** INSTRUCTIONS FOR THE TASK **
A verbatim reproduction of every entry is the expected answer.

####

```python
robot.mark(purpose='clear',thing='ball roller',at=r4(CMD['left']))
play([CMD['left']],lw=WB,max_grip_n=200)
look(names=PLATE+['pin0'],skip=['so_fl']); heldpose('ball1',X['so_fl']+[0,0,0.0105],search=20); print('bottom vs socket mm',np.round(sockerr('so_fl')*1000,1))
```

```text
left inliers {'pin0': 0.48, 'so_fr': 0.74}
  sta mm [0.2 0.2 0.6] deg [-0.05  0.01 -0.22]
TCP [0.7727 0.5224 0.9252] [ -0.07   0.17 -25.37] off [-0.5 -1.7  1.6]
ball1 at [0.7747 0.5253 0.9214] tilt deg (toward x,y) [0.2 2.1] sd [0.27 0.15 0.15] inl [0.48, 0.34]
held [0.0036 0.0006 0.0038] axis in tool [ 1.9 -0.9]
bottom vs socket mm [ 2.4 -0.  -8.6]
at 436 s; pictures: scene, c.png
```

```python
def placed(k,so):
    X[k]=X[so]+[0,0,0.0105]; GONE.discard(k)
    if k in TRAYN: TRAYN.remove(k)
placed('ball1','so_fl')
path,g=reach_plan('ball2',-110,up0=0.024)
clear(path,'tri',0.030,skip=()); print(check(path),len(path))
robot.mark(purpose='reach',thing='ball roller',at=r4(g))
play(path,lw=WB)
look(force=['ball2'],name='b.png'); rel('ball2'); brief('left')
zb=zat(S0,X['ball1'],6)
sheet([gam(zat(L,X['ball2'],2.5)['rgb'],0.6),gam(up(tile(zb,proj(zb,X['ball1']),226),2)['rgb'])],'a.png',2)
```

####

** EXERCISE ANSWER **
```python
robot.mark(purpose='clear',thing='ball roller',at=r4(CMD['left']))
play([CMD['left']],lw=WB,max_grip_n=200)
look(names=PLATE+['pin0'],skip=['so_fl']); heldpose('ball1',X['so_fl']+[0,0,0.0105],search=20); print('bottom vs socket mm',np.round(sockerr('so_fl')*1000,1))
```

```text
left inliers {'pin0': 0.48, 'so_fr': 0.74}
  sta mm [0.2 0.2 0.6] deg [-0.05  0.01 -0.22]
TCP [0.7727 0.5224 0.9252] [ -0.07   0.17 -25.37] off [-0.5 -1.7  1.6]
ball1 at [0.7747 0.5253 0.9214] tilt deg (toward x,y) [0.2 2.1] sd [0.27 0.15 0.15] inl [0.48, 0.34]
held [0.0036 0.0006 0.0038] axis in tool [ 1.9 -0.9]
bottom vs socket mm [ 2.4 -0.  -8.6]
at 436 s; pictures: scene, c.png
```

```python
def placed(k,so):
    X[k]=X[so]+[0,0,0.0105]; GONE.discard(k)
    if k in TRAYN: TRAYN.remove(k)
placed('ball1','so_fl')
path,g=reach_plan('ball2',-110,up0=0.024)
clear(path,'tri',0.030,skip=()); print(check(path),len(path))
robot.mark(purpose='reach',thing='ball roller',at=r4(g))
play(path,lw=WB)
look(force=['ball2'],name='b.png'); rel('ball2'); brief('left')
zb=zat(S0,X['ball1'],6)
sheet([gam(zat(L,X['ball2'],2.5)['rgb'],0.6),gam(up(tile(zb,proj(zb,X['ball1']),226),2)['rgb'])],'a.png',2)
```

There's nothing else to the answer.